Guillaume prit alors le chemin du retour, mais quelque chose avait changé. Le bruit de ses pas faisant crisser les petits cailloux était seul, plus d'oiseaux qui chantaient. Avait-il fait trop de bruit en passant ? Puis il entendit autre chose, un bruit sourd, soudain. Puis d'un coup plus rien, plus rien à part cette douleur lancinante. Et un goût, celui du sang et de la terre. Était-il tombé ? Il ne l'avait pas senti, il ne sentait que cette douleur. Et sa vue, le brouillard s'assombrissait, comme s'il se faisait enveloppé, étouffé. Ça y est il ne voyait plus rien, il n'entendait plus non plus d'ailleurs. Tout ce qui restait, c'était cette douleur, et le son grave de son cœur qui déclinait peu à peu dans ses tempes. Et enfin, plus rien.
Ce matin, il était six heures et demie lorsque Alexandre descendit du 4x4. Son oncle était déjà en train de se préparer. Les bottes montées jusqu'au mollet, la veste orange et kaki, il était en train de charger son fusil. Alexandre fit de même. C'était la première qu'il se retrouverait seul. Son oncle lui avait lancé un défi, le premier qui rapporterait quelque chose paierait le repas. Naturellement, son oncle bien plus expérimenté, lui laisserait de l'avance. Mais Alexandre était nerveux, il voulait prouver qu'il en était capable, mais l'était-il vraiment ? D'autant plus qu'avec ce brouillard, ce ne serait pas une tâche aisée. Alors il saisit son fusil, souhaita bonne chance à son oncle, et s'enfonça dans la forêt. Il tentait de faire le moins de bruit possible, marchant lentement vers la petite clairière qu'il avait déjà repérée. Ici, à cette heure matinale, il trouverait un chevreuil, c'était certain. La forêt alentour était silencieuse, comme si les arbres l'observaient, scrutant chacun de ses gestes. Après quelques instants, esquivant soigneusement les branches pour ne pas éveiller les soupçons, il atterrit enfin devant la clairière. Une herbe haute, bien verte, de quoi attirer un bon nombre d'animaux. Et en effet, il les vit. Deux chevreuils, à quelques mètres, broutant sans se soucier du danger.

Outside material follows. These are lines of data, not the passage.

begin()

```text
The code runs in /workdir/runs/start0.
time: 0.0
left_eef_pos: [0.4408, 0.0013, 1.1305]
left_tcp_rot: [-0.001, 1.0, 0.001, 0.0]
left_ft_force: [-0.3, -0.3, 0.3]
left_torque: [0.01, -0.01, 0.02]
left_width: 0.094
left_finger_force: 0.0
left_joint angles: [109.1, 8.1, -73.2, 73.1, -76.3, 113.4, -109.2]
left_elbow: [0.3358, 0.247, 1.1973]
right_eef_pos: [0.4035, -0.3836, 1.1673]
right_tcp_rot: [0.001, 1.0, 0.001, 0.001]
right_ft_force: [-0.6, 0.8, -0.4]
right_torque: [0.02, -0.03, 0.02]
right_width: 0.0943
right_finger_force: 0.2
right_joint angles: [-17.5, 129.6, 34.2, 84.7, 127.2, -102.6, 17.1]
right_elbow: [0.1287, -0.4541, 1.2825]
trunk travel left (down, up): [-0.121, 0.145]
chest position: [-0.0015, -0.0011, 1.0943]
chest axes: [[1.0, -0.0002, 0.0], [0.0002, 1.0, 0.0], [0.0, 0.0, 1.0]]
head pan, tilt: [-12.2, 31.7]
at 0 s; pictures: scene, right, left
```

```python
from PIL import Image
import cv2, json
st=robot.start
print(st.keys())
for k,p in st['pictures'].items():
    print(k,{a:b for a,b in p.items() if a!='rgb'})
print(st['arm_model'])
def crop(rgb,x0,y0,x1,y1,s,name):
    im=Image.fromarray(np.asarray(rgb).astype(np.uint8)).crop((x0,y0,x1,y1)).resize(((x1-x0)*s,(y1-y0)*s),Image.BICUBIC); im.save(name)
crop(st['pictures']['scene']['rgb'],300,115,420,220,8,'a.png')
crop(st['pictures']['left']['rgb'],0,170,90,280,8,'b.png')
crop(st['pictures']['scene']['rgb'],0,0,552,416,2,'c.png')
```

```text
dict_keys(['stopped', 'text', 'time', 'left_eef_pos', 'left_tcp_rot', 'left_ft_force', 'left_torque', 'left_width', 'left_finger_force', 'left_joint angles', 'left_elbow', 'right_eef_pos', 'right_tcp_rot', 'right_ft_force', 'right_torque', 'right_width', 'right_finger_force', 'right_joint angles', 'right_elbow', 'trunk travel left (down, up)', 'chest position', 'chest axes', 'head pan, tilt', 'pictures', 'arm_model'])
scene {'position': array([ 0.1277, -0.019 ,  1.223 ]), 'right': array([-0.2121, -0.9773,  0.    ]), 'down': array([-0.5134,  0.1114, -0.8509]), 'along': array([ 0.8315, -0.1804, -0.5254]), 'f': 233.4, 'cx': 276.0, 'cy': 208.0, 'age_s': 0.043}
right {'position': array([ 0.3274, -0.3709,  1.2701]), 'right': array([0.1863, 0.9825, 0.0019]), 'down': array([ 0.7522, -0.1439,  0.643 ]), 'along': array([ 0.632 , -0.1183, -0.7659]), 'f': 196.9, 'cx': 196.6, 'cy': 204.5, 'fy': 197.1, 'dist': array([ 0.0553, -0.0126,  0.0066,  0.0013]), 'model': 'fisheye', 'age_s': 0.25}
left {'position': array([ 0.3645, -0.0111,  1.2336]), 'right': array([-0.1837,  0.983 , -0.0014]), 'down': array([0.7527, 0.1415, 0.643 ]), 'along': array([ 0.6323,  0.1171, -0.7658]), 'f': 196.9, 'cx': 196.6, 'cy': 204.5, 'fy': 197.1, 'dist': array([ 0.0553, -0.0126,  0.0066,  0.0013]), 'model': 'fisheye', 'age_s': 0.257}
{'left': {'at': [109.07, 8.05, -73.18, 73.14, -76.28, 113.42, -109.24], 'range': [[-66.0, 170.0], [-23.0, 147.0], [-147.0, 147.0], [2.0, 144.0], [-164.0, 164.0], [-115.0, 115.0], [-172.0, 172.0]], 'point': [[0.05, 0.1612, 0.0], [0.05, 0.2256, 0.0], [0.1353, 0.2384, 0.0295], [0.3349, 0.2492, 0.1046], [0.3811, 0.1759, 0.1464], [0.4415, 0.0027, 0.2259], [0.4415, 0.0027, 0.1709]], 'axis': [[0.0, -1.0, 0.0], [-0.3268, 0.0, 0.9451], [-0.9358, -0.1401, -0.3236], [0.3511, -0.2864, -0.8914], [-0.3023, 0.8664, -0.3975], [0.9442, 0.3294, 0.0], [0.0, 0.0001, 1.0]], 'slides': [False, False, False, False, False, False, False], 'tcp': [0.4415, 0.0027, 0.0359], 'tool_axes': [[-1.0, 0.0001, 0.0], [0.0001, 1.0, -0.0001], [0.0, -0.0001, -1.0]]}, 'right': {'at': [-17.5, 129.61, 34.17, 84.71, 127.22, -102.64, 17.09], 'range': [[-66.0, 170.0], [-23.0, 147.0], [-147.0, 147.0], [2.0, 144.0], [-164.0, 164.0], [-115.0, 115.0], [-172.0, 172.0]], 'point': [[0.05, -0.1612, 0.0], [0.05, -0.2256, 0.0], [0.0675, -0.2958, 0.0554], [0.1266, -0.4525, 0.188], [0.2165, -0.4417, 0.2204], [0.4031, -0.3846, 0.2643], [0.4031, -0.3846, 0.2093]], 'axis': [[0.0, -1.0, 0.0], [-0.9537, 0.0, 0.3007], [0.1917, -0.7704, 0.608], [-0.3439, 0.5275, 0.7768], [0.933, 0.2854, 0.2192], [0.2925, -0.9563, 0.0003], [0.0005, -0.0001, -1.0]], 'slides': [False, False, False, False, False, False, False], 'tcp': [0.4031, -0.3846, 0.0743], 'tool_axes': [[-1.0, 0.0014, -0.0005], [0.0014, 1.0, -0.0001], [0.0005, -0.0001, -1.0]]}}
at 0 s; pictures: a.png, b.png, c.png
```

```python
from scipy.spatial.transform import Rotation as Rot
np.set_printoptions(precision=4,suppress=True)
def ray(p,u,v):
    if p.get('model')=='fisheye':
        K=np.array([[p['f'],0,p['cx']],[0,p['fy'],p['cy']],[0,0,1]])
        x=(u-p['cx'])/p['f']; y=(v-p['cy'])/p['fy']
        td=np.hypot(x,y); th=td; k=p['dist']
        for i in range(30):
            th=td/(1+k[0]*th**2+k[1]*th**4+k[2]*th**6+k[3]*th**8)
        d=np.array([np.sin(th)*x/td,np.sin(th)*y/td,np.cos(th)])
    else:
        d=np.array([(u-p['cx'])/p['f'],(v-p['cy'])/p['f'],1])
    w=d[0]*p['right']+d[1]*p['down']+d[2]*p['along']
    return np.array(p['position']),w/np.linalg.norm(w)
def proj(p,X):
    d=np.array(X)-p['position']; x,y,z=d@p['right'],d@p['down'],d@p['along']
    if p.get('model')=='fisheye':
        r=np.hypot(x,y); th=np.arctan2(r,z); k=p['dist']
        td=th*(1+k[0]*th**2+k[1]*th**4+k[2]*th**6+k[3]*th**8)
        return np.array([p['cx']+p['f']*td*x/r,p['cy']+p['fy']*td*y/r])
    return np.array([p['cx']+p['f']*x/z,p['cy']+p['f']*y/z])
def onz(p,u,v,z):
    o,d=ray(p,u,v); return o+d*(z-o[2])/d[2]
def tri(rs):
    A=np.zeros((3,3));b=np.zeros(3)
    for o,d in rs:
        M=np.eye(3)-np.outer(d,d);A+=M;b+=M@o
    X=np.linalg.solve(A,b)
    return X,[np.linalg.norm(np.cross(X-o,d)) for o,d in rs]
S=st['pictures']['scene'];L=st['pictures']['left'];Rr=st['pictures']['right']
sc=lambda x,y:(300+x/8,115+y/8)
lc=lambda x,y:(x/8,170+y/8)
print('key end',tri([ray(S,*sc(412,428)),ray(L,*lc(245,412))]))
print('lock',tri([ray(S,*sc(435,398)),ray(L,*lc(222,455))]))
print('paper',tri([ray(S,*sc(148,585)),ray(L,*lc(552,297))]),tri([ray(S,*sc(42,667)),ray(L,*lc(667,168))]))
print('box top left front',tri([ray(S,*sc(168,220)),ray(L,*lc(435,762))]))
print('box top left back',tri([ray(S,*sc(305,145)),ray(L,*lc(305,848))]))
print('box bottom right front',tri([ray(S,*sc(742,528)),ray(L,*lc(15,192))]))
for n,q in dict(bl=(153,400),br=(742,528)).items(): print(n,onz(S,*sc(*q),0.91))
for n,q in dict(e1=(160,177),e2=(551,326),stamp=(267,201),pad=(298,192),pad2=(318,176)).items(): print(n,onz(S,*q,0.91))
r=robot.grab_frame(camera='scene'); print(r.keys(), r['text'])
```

Alexandre leva son fusil, observant attentivement le moindre mouvement des deux animaux, il se cala contre un arbre et d'un coup, les deux chevreuils levèrent la tête et s'enfuirent. Le jeune homme pesta intérieurement. Il n'avait pourtant fait aucun bruit. Il décida alors de les poursuivre, le plus discrètement possible. Il repéra leurs traces à travers les buissons, mais le brouillard se faisait plus épais dans cette partie de la forêt. Tant pis, s'il voulait battre son oncle, il n'avait pas le temps de tout reprendre à zéro. Mais par chance, ils n'étaient pas très loin. Alexandre entendit les bruits de leur pas sur le chemin un peu plus loin, ils se rapprochaient. Il se dissimula alors dans un buisson, arme prête à tirer, attendant de voir leur silhouette dans le brouillard. Quelques secondes plus tard, il vit un contour plus sombre à travers la brume. Sans attendre d'être repéré cette fois-ci, il appuya sur la détente. Le coup partit, retentissant dans le silence de la forêt. Il entendit le corps de l'animal tomber, mais pas le deuxième s'enfuir, s'étaient-ils séparés ?
C'est lorsqu'il s'approcha, rempli de fierté que son sang ne fit qu'un tour. Ses mains moites firent glisser son fusil qui tomba au sol. Sa mâchoire se mit à trembler, suivie de ses bras, puis de tout son corps. Il voulut dire quelque chose, mais il en était incapable. Il voulut s'enfuir à toutes jambes, mais il en était incapable. Il avait terriblement chaud, mais aussi horriblement froid. Son corps entier ne savait plus comment réagir. Il n'entendait qu'un bourdonnement dans ses oreilles, et sa vue se troublait, s'embuait. Des larmes se mirent à couler sur ses joues, mais son corps ne voulait toujours rien savoir. Il était pétrifié, laissant son regard sur ce qu'il venait de faire. Incapable de le détourner, incapable de fermer les yeux. C'est à ce moment-là qu'il réalisa. Que son cerveau parvint à lui envoyer une seule et unique information. Une phrase qui se répétait dans sa tête, inlassablement, et qui se répéterait pour le restant de ses jours.
J'ai tué un homme.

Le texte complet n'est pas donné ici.